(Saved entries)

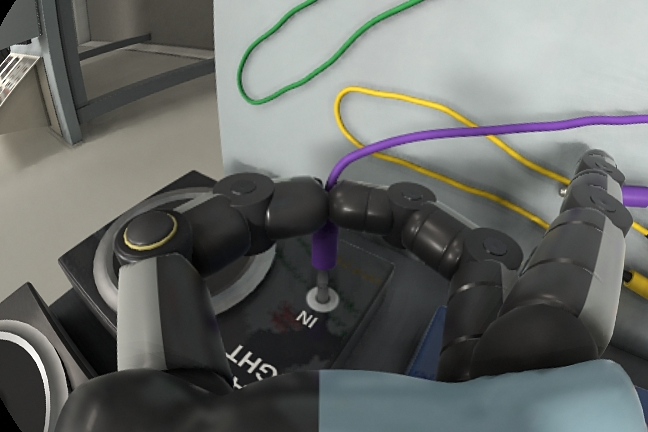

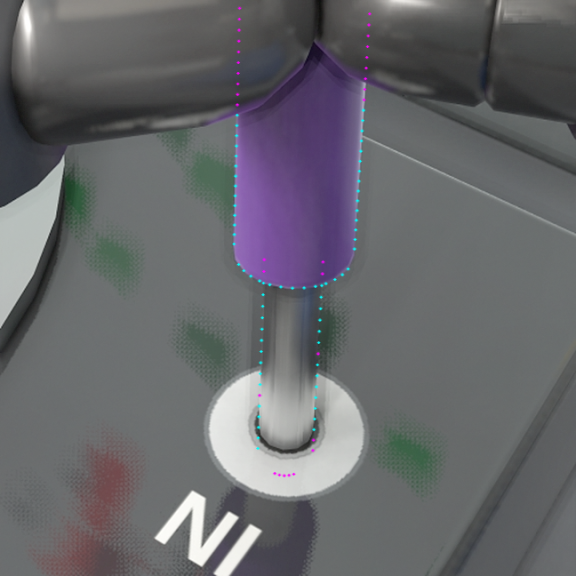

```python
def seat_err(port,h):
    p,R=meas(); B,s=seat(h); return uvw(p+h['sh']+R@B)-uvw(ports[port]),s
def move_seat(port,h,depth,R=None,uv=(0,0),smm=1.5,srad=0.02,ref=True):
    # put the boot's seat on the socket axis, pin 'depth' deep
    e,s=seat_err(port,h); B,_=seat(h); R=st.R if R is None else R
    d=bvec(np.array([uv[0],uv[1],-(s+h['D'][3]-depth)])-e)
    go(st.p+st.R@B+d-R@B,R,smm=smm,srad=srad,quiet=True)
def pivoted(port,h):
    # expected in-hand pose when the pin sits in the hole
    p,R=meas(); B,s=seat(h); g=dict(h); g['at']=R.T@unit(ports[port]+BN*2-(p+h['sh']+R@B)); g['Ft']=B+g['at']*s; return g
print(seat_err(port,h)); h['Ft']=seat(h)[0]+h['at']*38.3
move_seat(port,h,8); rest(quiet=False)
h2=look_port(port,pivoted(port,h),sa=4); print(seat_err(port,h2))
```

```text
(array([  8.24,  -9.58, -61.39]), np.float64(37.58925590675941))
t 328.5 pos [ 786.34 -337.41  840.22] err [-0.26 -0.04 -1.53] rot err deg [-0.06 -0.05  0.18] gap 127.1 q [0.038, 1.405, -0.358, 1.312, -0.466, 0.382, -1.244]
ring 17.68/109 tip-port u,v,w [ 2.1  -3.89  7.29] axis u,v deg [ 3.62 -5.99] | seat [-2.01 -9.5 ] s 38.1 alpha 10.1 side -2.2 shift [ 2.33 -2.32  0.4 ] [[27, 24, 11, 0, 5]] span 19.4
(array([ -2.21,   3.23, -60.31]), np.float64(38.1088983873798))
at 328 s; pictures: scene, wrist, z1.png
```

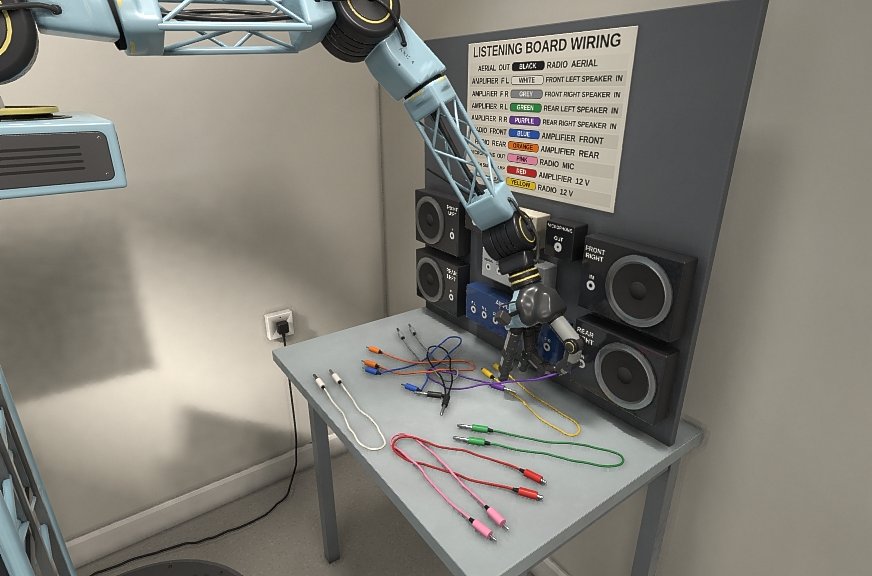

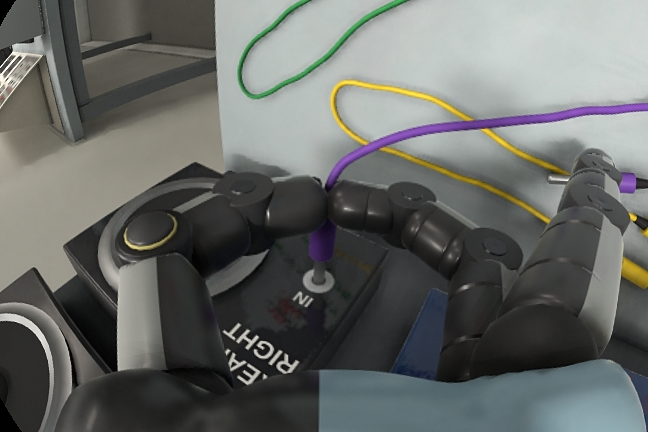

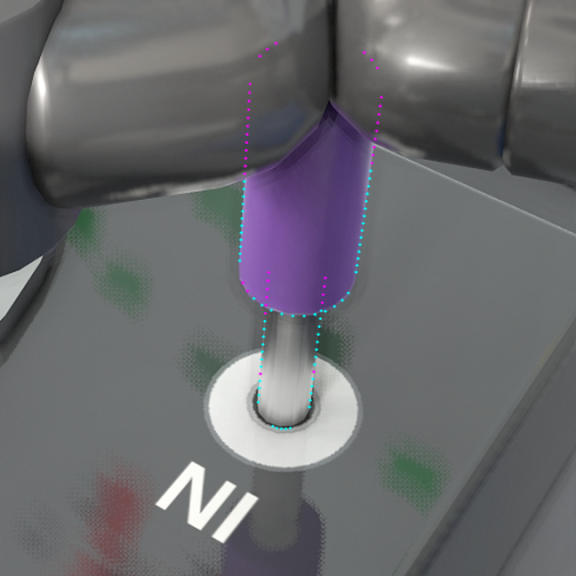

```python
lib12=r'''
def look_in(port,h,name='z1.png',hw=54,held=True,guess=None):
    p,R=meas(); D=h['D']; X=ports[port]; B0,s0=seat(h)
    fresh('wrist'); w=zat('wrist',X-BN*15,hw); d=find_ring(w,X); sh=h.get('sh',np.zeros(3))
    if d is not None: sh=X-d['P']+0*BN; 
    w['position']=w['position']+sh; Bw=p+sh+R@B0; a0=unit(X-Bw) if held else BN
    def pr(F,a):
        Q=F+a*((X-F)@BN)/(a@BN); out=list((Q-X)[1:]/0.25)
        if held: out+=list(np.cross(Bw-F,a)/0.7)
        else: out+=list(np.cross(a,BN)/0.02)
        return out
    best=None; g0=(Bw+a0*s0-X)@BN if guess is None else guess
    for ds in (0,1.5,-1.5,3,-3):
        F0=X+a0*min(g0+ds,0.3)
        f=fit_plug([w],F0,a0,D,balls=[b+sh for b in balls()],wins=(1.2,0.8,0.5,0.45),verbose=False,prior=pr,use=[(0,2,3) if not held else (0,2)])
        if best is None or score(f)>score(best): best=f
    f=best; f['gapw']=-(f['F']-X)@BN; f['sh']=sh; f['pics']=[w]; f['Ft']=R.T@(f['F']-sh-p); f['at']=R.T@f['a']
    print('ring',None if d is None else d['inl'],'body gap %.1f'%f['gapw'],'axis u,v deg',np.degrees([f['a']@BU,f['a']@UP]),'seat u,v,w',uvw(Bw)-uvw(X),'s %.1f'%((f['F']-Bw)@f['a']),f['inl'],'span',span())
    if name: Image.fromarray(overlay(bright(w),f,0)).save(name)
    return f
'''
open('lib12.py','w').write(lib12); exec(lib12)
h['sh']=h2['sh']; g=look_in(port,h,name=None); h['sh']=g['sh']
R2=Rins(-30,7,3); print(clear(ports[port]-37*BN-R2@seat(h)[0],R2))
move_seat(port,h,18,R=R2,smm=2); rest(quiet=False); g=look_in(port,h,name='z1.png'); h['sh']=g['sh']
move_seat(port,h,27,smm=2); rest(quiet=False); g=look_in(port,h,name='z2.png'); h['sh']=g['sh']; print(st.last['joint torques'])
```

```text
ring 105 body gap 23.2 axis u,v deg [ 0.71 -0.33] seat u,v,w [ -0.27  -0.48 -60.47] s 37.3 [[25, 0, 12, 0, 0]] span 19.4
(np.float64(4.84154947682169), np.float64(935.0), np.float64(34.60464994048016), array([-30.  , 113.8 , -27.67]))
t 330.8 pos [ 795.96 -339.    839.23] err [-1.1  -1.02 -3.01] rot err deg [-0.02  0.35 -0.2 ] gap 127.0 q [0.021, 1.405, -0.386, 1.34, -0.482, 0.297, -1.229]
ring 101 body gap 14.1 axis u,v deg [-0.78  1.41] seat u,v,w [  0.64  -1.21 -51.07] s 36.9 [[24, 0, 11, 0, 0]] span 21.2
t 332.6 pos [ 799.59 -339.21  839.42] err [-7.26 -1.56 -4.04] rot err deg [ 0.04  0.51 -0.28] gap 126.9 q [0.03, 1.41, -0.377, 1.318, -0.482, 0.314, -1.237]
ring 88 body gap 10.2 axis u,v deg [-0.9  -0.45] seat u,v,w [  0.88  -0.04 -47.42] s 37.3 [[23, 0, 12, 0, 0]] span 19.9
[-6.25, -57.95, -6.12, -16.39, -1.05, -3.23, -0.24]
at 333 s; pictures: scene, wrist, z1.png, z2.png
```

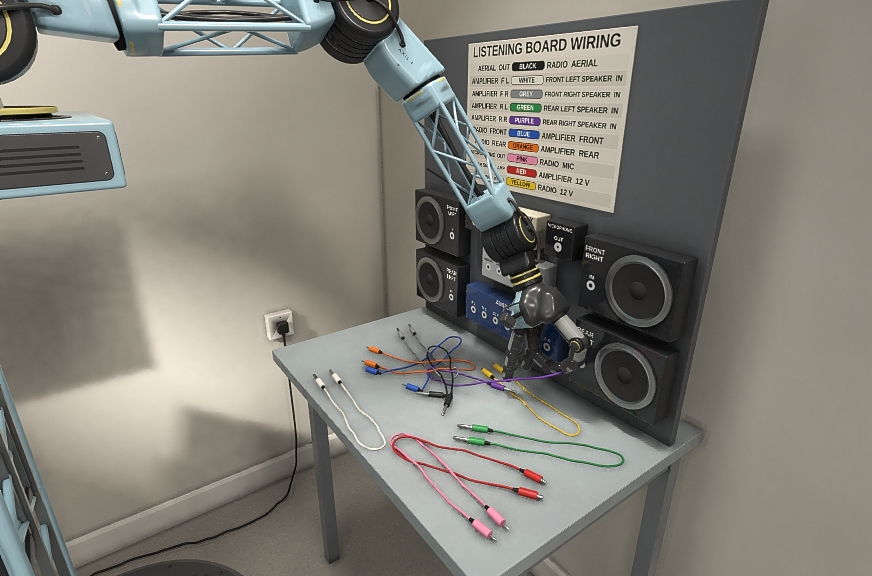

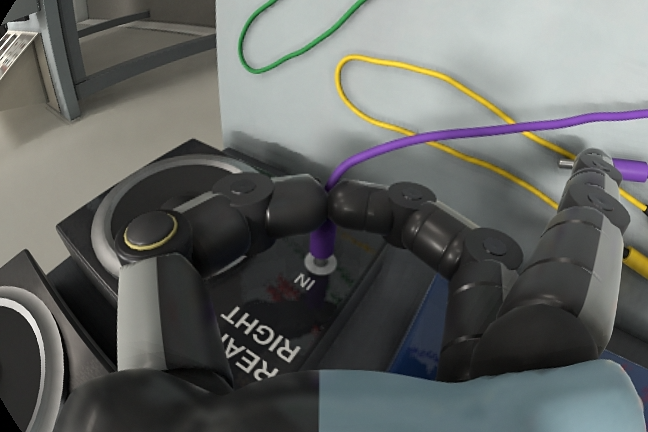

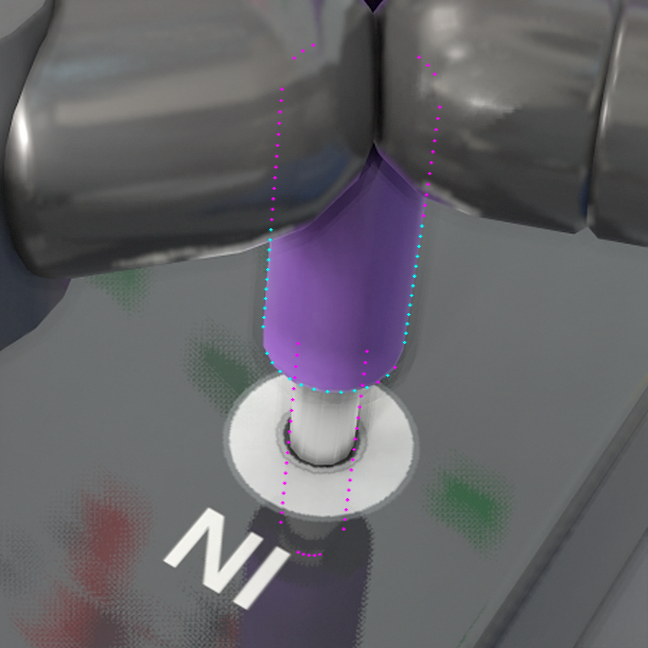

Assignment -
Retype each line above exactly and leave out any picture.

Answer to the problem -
```python
def seat_err(port,h):
    p,R=meas(); B,s=seat(h); return uvw(p+h['sh']+R@B)-uvw(ports[port]),s
def move_seat(port,h,depth,R=None,uv=(0,0),smm=1.5,srad=0.02,ref=True):
    # put the boot's seat on the socket axis, pin 'depth' deep
    e,s=seat_err(port,h); B,_=seat(h); R=st.R if R is None else R
    d=bvec(np.array([uv[0],uv[1],-(s+h['D'][3]-depth)])-e)
    go(st.p+st.R@B+d-R@B,R,smm=smm,srad=srad,quiet=True)
def pivoted(port,h):
    # expected in-hand pose when the pin sits in the hole
    p,R=meas(); B,s=seat(h); g=dict(h); g['at']=R.T@unit(ports[port]+BN*2-(p+h['sh']+R@B)); g['Ft']=B+g['at']*s; return g
print(seat_err(port,h)); h['Ft']=seat(h)[0]+h['at']*38.3
move_seat(port,h,8); rest(quiet=False)
h2=look_port(port,pivoted(port,h),sa=4); print(seat_err(port,h2))
```

```text
(array([  8.24,  -9.58, -61.39]), np.float64(37.58925590675941))
t 328.5 pos [ 786.34 -337.41  840.22] err [-0.26 -0.04 -1.53] rot err deg [-0.06 -0.05  0.18] gap 127.1 q [0.038, 1.405, -0.358, 1.312, -0.466, 0.382, -1.244]
ring 17.68/109 tip-port u,v,w [ 2.1  -3.89  7.29] axis u,v deg [ 3.62 -5.99] | seat [-2.01 -9.5 ] s 38.1 alpha 10.1 side -2.2 shift [ 2.33 -2.32  0.4 ] [[27, 24, 11, 0, 5]] span 19.4
(array([ -2.21,   3.23, -60.31]), np.float64(38.1088983873798))
at 328 s; pictures: scene, wrist, z1.png
```




```python
lib12=r'''
def look_in(port,h,name='z1.png',hw=54,held=True,guess=None):
    p,R=meas(); D=h['D']; X=ports[port]; B0,s0=seat(h)
    fresh('wrist'); w=zat('wrist',X-BN*15,hw); d=find_ring(w,X); sh=h.get('sh',np.zeros(3))
    if d is not None: sh=X-d['P']+0*BN; 
    w['position']=w['position']+sh; Bw=p+sh+R@B0; a0=unit(X-Bw) if held else BN
    def pr(F,a):
        Q=F+a*((X-F)@BN)/(a@BN); out=list((Q-X)[1:]/0.25)
        if held: out+=list(np.cross(Bw-F,a)/0.7)
        else: out+=list(np.cross(a,BN)/0.02)
        return out
    best=None; g0=(Bw+a0*s0-X)@BN if guess is None else guess
    for ds in (0,1.5,-1.5,3,-3):
        F0=X+a0*min(g0+ds,0.3)
        f=fit_plug([w],F0,a0,D,balls=[b+sh for b in balls()],wins=(1.2,0.8,0.5,0.45),verbose=False,prior=pr,use=[(0,2,3) if not held else (0,2)])
        if best is None or score(f)>score(best): best=f
    f=best; f['gapw']=-(f['F']-X)@BN; f['sh']=sh; f['pics']=[w]; f['Ft']=R.T@(f['F']-sh-p); f['at']=R.T@f['a']
    print('ring',None if d is None else d['inl'],'body gap %.1f'%f['gapw'],'axis u,v deg',np.degrees([f['a']@BU,f['a']@UP]),'seat u,v,w',uvw(Bw)-uvw(X),'s %.1f'%((f['F']-Bw)@f['a']),f['inl'],'span',span())
    if name: Image.fromarray(overlay(bright(w),f,0)).save(name)
    return f
'''
open('lib12.py','w').write(lib12); exec(lib12)
h['sh']=h2['sh']; g=look_in(port,h,name=None); h['sh']=g['sh']
R2=Rins(-30,7,3); print(clear(ports[port]-37*BN-R2@seat(h)[0],R2))
move_seat(port,h,18,R=R2,smm=2); rest(quiet=False); g=look_in(port,h,name='z1.png'); h['sh']=g['sh']
move_seat(port,h,27,smm=2); rest(quiet=False); g=look_in(port,h,name='z2.png'); h['sh']=g['sh']; print(st.last['joint torques'])
```

```text
ring 105 body gap 23.2 axis u,v deg [ 0.71 -0.33] seat u,v,w [ -0.27  -0.48 -60.47] s 37.3 [[25, 0, 12, 0, 0]] span 19.4
(np.float64(4.84154947682169), np.float64(935.0), np.float64(34.60464994048016), array([-30.  , 113.8 , -27.67]))
t 330.8 pos [ 795.96 -339.    839.23] err [-1.1  -1.02 -3.01] rot err deg [-0.02  0.35 -0.2 ] gap 127.0 q [0.021, 1.405, -0.386, 1.34, -0.482, 0.297, -1.229]
ring 101 body gap 14.1 axis u,v deg [-0.78  1.41] seat u,v,w [  0.64  -1.21 -51.07] s 36.9 [[24, 0, 11, 0, 0]] span 21.2
t 332.6 pos [ 799.59 -339.21  839.42] err [-7.26 -1.56 -4.04] rot err deg [ 0.04  0.51 -0.28] gap 126.9 q [0.03, 1.41, -0.377, 1.318, -0.482, 0.314, -1.237]
ring 88 body gap 10.2 axis u,v deg [-0.9  -0.45] seat u,v,w [  0.88  -0.04 -47.42] s 37.3 [[23, 0, 12, 0, 0]] span 19.9
[-6.25, -57.95, -6.12, -16.39, -1.05, -3.23, -0.24]
at 333 s; pictures: scene, wrist, z1.png, z2.png
```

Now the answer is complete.